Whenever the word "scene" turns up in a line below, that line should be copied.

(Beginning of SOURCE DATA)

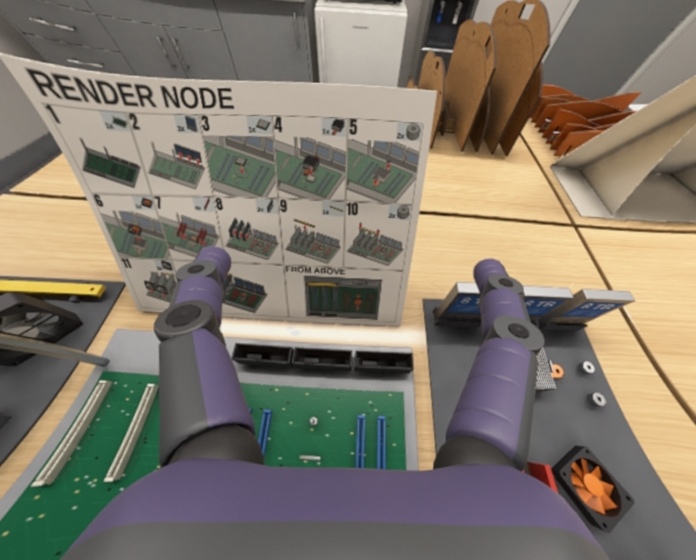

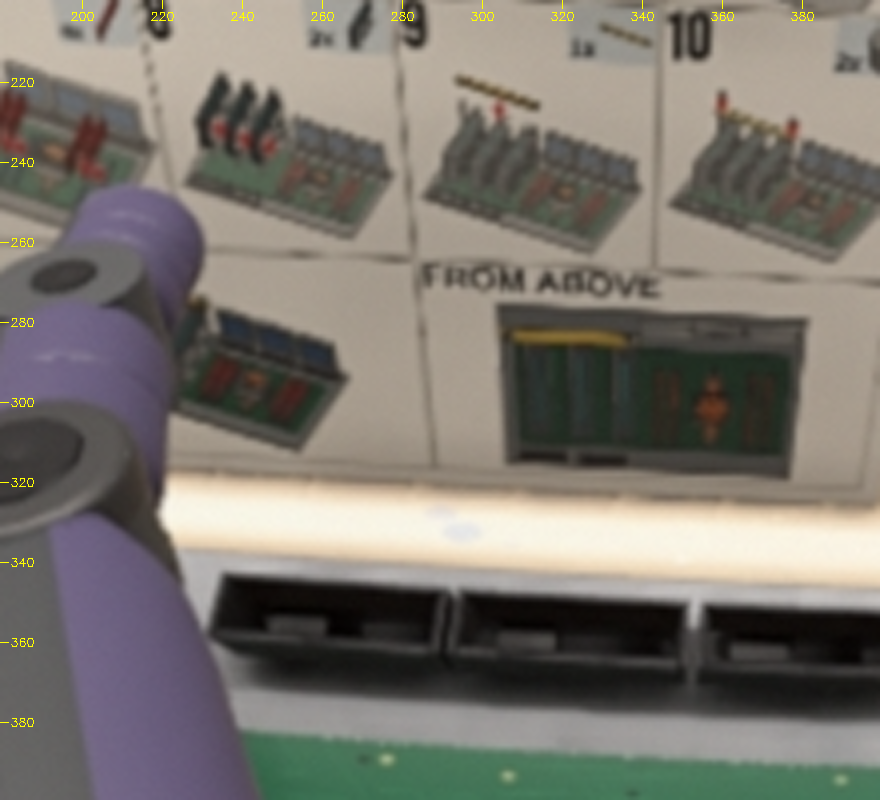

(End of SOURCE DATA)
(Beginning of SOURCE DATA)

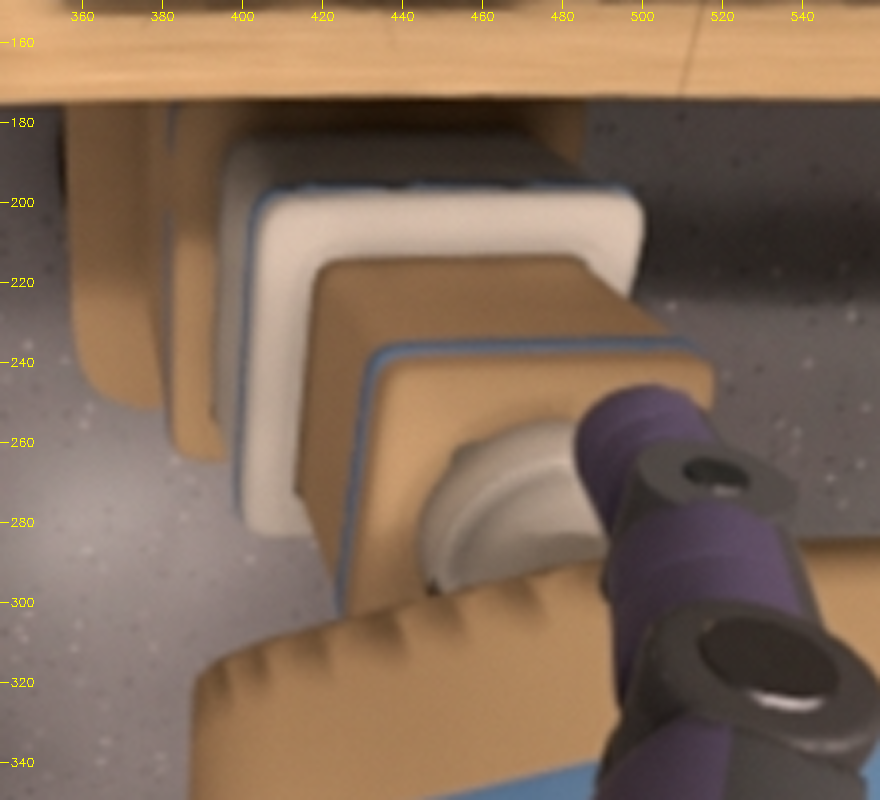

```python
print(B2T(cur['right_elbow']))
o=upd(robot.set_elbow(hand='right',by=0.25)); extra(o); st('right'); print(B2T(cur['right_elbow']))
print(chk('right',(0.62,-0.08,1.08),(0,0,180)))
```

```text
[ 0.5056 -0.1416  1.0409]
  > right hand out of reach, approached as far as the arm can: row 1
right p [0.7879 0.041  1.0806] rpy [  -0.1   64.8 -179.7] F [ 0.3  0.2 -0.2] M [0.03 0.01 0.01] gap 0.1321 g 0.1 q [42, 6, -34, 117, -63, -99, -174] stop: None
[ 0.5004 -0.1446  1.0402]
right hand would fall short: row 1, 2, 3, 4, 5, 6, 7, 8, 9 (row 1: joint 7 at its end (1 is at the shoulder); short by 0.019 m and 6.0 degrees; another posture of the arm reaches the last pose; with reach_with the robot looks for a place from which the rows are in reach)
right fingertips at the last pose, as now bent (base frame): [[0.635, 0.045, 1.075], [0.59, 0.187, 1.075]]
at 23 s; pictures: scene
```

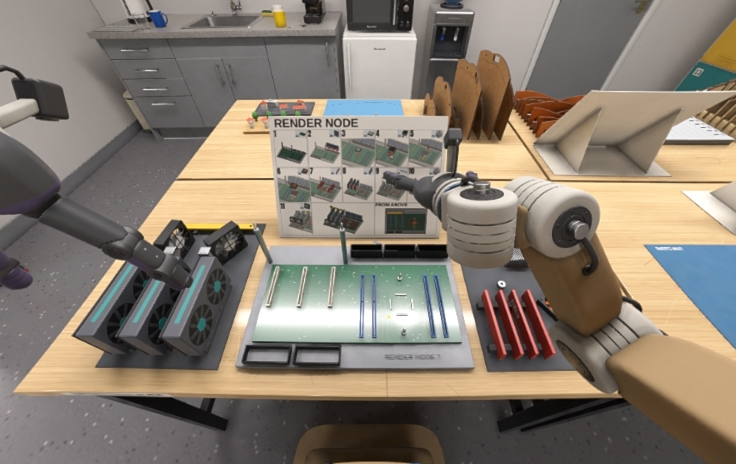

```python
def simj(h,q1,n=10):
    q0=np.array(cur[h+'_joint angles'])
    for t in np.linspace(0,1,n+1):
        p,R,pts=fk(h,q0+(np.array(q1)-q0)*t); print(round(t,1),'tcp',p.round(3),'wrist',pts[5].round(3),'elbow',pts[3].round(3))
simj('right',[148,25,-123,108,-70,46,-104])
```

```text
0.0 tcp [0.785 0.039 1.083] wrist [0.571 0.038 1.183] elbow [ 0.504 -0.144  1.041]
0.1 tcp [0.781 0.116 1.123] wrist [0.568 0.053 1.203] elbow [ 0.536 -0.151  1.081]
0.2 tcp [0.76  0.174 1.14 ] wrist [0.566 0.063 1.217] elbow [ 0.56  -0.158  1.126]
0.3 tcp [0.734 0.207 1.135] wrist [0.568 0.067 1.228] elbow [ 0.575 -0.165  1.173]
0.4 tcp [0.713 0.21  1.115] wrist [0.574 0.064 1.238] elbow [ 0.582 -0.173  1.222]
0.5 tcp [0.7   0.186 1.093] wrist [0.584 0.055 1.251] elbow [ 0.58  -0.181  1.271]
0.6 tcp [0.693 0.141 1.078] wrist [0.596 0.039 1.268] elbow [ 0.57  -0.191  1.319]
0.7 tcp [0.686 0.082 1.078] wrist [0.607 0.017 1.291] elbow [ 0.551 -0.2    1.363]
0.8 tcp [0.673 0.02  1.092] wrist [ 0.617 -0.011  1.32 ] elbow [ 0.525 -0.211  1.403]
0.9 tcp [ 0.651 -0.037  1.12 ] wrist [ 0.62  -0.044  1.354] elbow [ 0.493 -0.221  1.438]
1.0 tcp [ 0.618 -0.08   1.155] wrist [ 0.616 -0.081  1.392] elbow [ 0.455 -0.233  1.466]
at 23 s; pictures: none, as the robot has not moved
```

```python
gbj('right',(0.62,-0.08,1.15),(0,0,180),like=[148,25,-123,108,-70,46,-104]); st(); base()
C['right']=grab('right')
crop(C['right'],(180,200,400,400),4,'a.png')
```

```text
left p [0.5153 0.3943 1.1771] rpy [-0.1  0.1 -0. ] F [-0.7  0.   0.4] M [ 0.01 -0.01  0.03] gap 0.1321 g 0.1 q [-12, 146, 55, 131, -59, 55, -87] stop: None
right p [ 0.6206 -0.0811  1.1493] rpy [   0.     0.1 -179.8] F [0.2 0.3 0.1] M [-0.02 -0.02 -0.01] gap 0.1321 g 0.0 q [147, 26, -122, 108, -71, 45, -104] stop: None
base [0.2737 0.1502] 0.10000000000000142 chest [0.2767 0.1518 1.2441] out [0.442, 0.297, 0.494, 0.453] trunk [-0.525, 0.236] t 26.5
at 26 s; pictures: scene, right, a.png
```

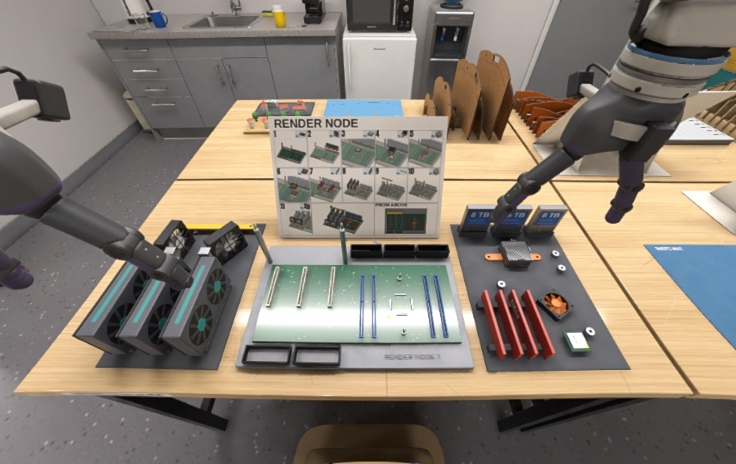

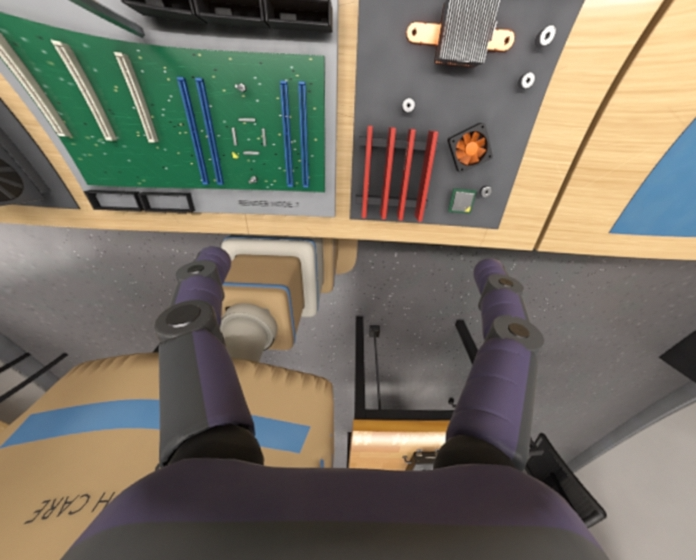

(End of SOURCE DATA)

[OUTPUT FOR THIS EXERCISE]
at 23 s; pictures: scene
at 26 s; pictures: scene, right, a.png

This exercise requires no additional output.